In December 2011, with my former colleague Anne Applebaum, I had the pleasure of hosting him in London for an intimate discussion dinner about his last book, The Servile Mind. Although I cannot say I fully subscribed to his version conservatism, the evening was memorable - most notably for Mr Minogue's sharpness and ability to talk about highly abstract problems plaguing the Western civilisation in fully formed, thoughtful paragraphs. I was very surprised to learn that Mr Minogue was not happy with his own performance. In a thank-you note, he wrote to me apologetically that he wished he "had not been so confused over the first course" and that he wished he had "read a bit of script."
Holding oneself to high standards was the key element of his success as an academic. Mr Minogue came to England in the 1950s and taught first at the University of Exeter and then, since 1959, at the London School of Economics. Very quickly, his research interests have converged on the role played by modern liberalism in shaping political life in the West. In his first famous book, The Liberal Mind, published in 1963, Mr Minogue views modern liberalism - which is to be distinguished from its classical, individualistic variety - as an ideology with roots so deep and subtle that it leads to "an understanding of the world of whose bias we are hardly aware."

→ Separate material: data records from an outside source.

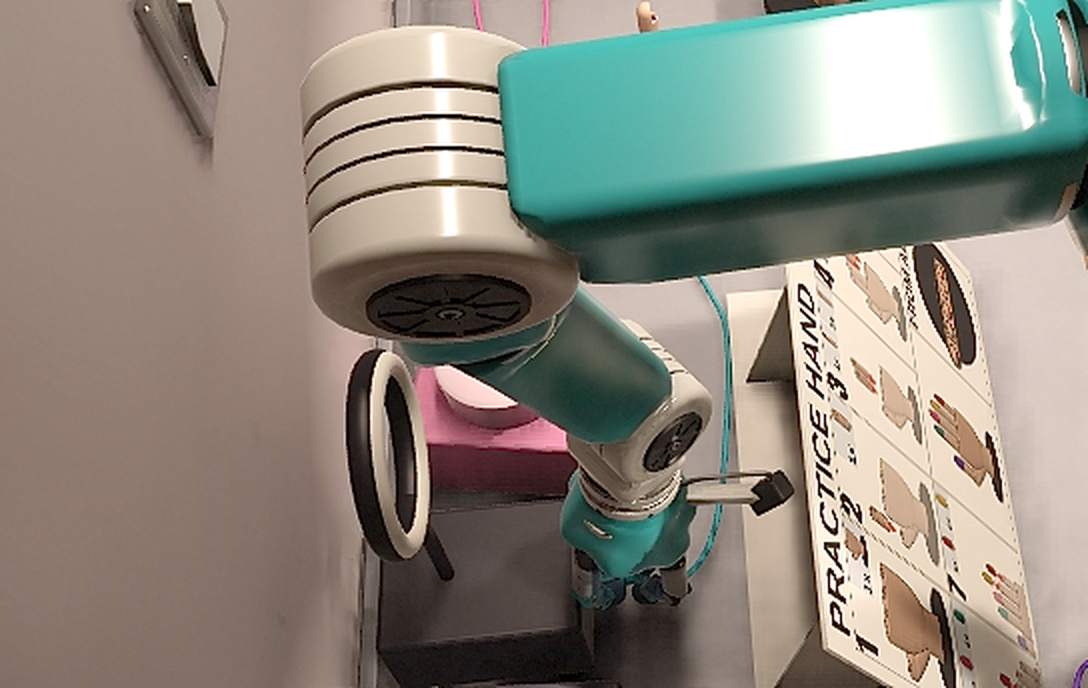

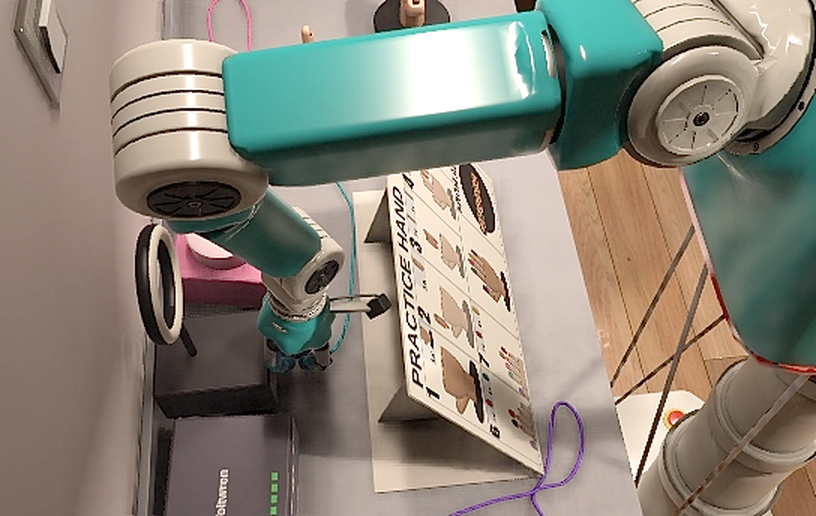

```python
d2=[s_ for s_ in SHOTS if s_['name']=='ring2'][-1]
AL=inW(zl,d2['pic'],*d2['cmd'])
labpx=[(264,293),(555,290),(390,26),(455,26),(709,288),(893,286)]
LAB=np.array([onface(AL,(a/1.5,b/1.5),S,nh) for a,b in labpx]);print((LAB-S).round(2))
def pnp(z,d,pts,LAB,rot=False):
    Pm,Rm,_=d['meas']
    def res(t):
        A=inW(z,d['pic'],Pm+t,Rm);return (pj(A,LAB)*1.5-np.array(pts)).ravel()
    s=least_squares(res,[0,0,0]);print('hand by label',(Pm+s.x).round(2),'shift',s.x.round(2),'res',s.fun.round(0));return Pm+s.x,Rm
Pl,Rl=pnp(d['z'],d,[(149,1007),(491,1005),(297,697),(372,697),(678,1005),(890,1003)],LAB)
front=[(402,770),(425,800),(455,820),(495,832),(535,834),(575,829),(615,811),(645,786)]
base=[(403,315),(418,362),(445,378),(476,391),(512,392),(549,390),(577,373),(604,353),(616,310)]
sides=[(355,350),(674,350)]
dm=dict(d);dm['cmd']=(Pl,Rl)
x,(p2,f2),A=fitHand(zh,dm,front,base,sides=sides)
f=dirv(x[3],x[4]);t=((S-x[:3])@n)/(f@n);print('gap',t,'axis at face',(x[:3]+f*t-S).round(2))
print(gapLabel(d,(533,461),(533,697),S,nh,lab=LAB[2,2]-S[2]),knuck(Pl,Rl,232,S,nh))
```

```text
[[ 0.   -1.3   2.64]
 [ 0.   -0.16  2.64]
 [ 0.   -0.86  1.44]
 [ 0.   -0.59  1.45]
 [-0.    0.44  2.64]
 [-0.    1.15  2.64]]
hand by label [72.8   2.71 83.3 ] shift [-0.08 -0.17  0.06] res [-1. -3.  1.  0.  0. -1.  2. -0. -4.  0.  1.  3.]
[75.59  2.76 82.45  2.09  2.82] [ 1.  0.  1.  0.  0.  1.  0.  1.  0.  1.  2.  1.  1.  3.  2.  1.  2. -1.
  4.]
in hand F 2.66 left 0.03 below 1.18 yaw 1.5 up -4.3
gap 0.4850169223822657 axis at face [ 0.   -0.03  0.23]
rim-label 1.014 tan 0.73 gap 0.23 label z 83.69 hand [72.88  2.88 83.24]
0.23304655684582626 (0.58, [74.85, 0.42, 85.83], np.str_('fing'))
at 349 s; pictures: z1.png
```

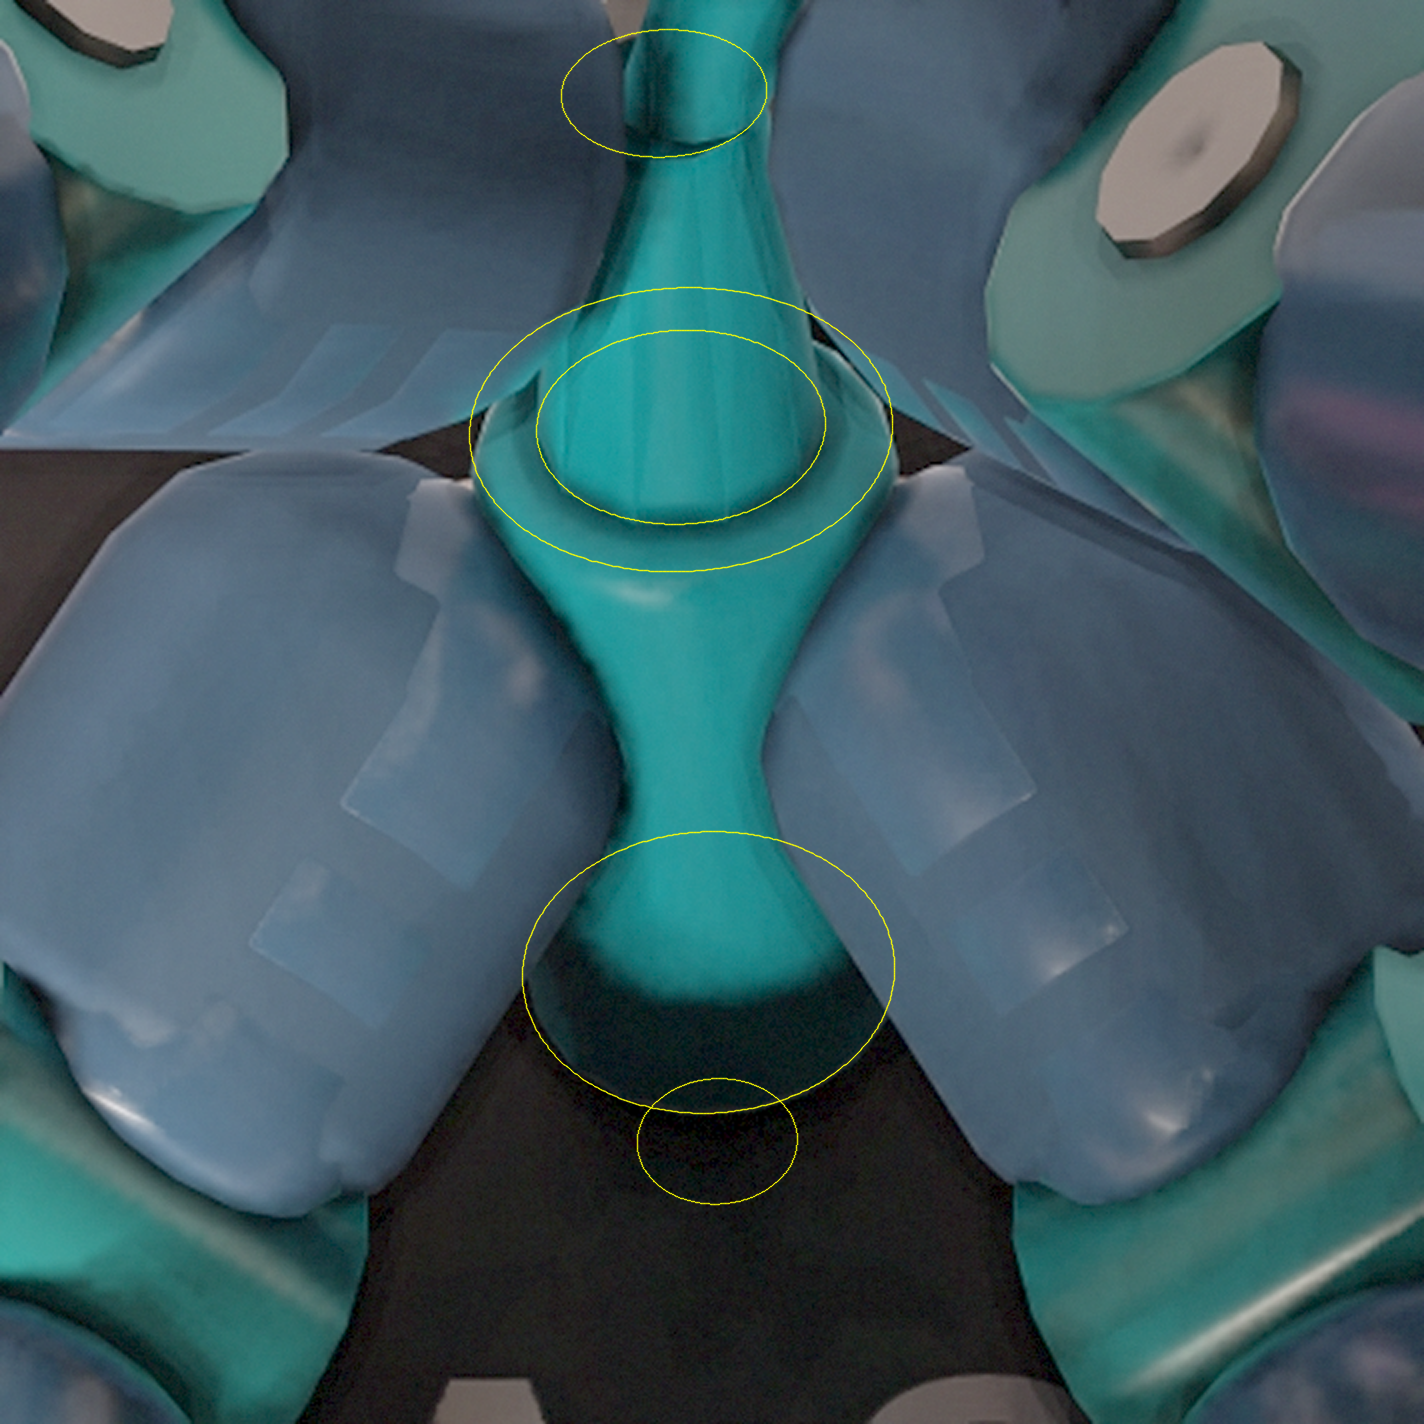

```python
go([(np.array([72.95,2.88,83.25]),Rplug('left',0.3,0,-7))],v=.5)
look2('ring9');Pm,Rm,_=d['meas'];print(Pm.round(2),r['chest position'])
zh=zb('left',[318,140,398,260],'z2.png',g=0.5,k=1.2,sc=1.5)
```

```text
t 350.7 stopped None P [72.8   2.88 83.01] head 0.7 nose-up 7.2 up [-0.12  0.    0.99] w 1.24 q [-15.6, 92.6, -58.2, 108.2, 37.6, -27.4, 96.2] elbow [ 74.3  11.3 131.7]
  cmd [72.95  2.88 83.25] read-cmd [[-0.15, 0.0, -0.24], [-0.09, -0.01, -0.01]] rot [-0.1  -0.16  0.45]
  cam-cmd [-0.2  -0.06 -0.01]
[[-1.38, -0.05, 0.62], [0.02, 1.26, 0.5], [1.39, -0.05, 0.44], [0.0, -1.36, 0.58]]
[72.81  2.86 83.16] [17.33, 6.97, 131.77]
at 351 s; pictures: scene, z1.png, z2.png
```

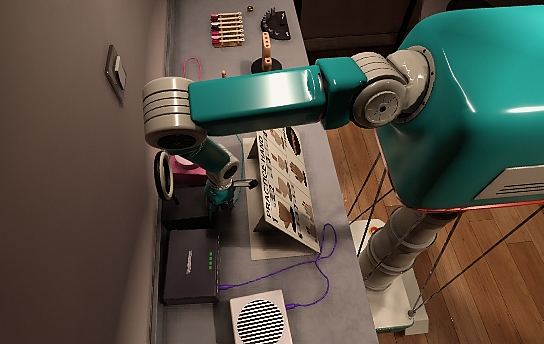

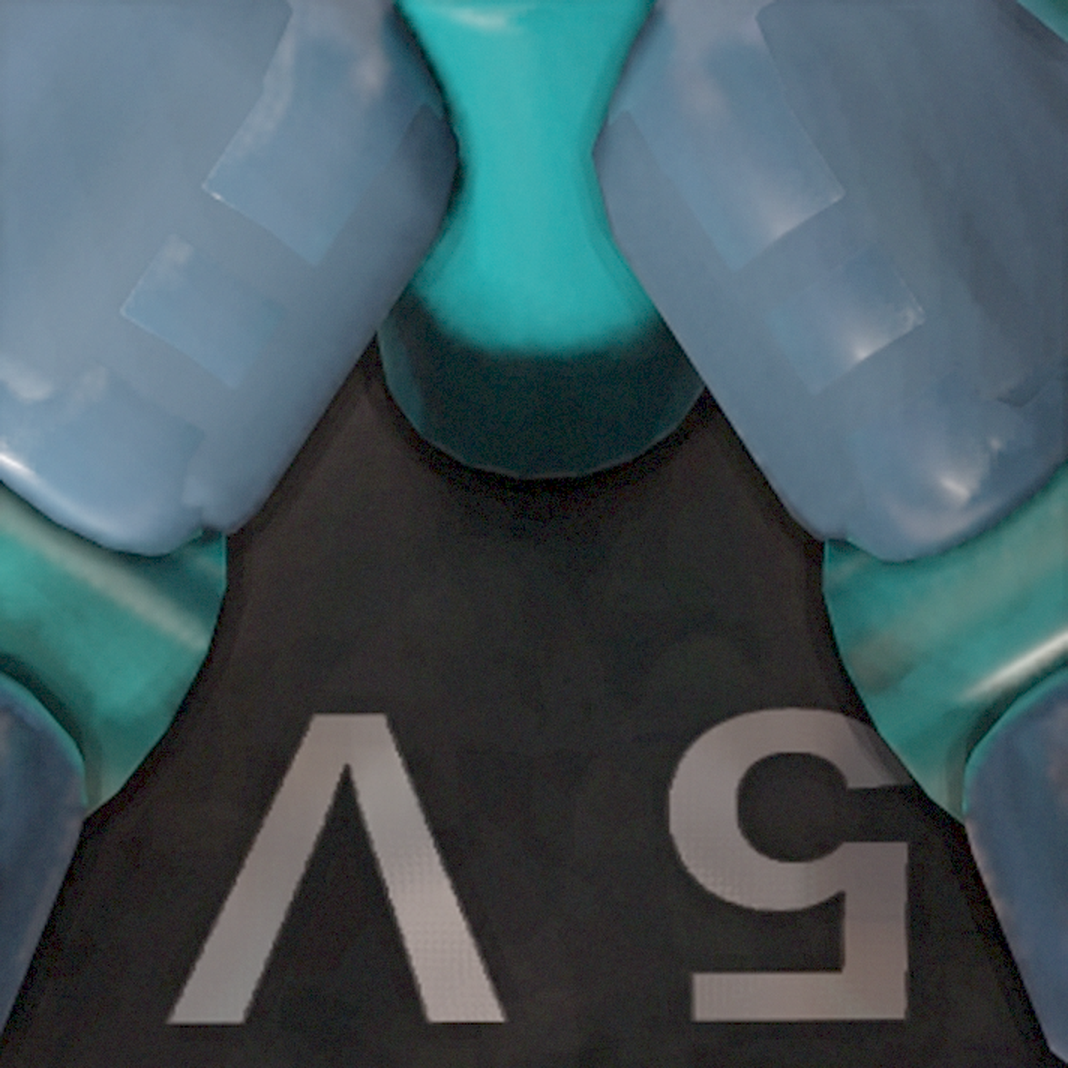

The attraction of modern liberalism is that "it provides a moral and political consensus which unites virtually all of us." According to Mr Minogue, it is a blend of compassion and of the deliberate effort to improve the society through political means. These intuitively desirable characteristics are dangerous, because they "[turn] all widespread problems into political problems, inviting a solution by state activity. It follows logically that people commit themselves to long-term planned objectives roughly as individuals commit themselves to new year resolutions."
In 1963, Mr Minogue still thought that this potentially dangerous side of modern liberalism could be kept in check by "such institutions as armed services, universities, churches and cultural academies" - a view that he later saw as clearly mistaken.
The titles of his first and last book are not accidental. Over time, Mr Minogue came to believe that the modern, progressive version of liberalism led to a corruption of our language and moral sensibilities. Instead of assuming individual responsibility for addressing moral and social problems, liberalism invites individuals to delegate that responsibility to the state. The result is the "politico-moral posturing" on causes ranging from global warming, to securing peace or gender equality.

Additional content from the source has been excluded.